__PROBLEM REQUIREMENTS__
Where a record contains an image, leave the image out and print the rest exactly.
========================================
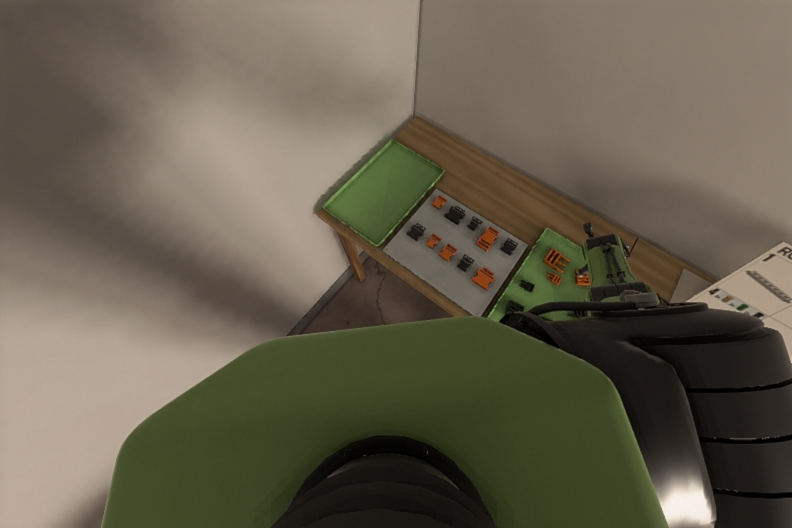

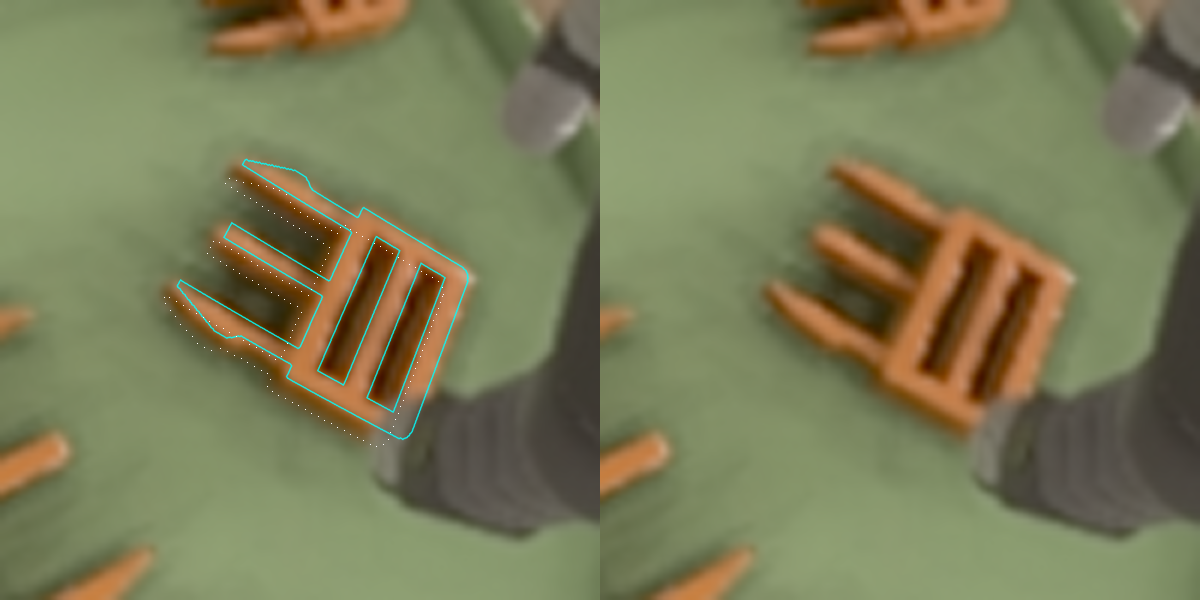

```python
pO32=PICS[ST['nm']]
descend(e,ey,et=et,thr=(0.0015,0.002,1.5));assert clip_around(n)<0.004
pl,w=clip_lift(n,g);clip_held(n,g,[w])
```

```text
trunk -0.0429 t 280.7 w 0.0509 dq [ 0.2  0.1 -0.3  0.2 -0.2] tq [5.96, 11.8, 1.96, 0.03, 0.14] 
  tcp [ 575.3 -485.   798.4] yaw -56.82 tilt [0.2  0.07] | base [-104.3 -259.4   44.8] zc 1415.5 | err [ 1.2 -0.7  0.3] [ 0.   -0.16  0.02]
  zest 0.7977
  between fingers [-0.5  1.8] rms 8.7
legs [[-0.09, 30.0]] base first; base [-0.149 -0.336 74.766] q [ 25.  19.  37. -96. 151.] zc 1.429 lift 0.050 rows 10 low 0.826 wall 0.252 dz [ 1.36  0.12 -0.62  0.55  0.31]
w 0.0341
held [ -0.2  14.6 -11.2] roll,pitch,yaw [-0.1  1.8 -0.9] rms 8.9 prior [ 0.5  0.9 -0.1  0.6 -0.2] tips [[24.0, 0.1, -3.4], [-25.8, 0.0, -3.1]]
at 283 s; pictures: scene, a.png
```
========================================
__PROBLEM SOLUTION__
```python
pO32=PICS[ST['nm']]
descend(e,ey,et=et,thr=(0.0015,0.002,1.5));assert clip_around(n)<0.004
pl,w=clip_lift(n,g);clip_held(n,g,[w])
```

```text
trunk -0.0429 t 280.7 w 0.0509 dq [ 0.2  0.1 -0.3  0.2 -0.2] tq [5.96, 11.8, 1.96, 0.03, 0.14] 
  tcp [ 575.3 -485.   798.4] yaw -56.82 tilt [0.2  0.07] | base [-104.3 -259.4   44.8] zc 1415.5 | err [ 1.2 -0.7  0.3] [ 0.   -0.16  0.02]
  zest 0.7977
  between fingers [-0.5  1.8] rms 8.7
legs [[-0.09, 30.0]] base first; base [-0.149 -0.336 74.766] q [ 25.  19.  37. -96. 151.] zc 1.429 lift 0.050 rows 10 low 0.826 wall 0.252 dz [ 1.36  0.12 -0.62  0.55  0.31]
w 0.0341
held [ -0.2  14.6 -11.2] roll,pitch,yaw [-0.1  1.8 -0.9] rms 8.9 prior [ 0.5  0.9 -0.1  0.6 -0.2] tips [[24.0, 0.1, -3.4], [-25.8, 0.0, -3.1]]
at 283 s; pictures: scene, a.png
```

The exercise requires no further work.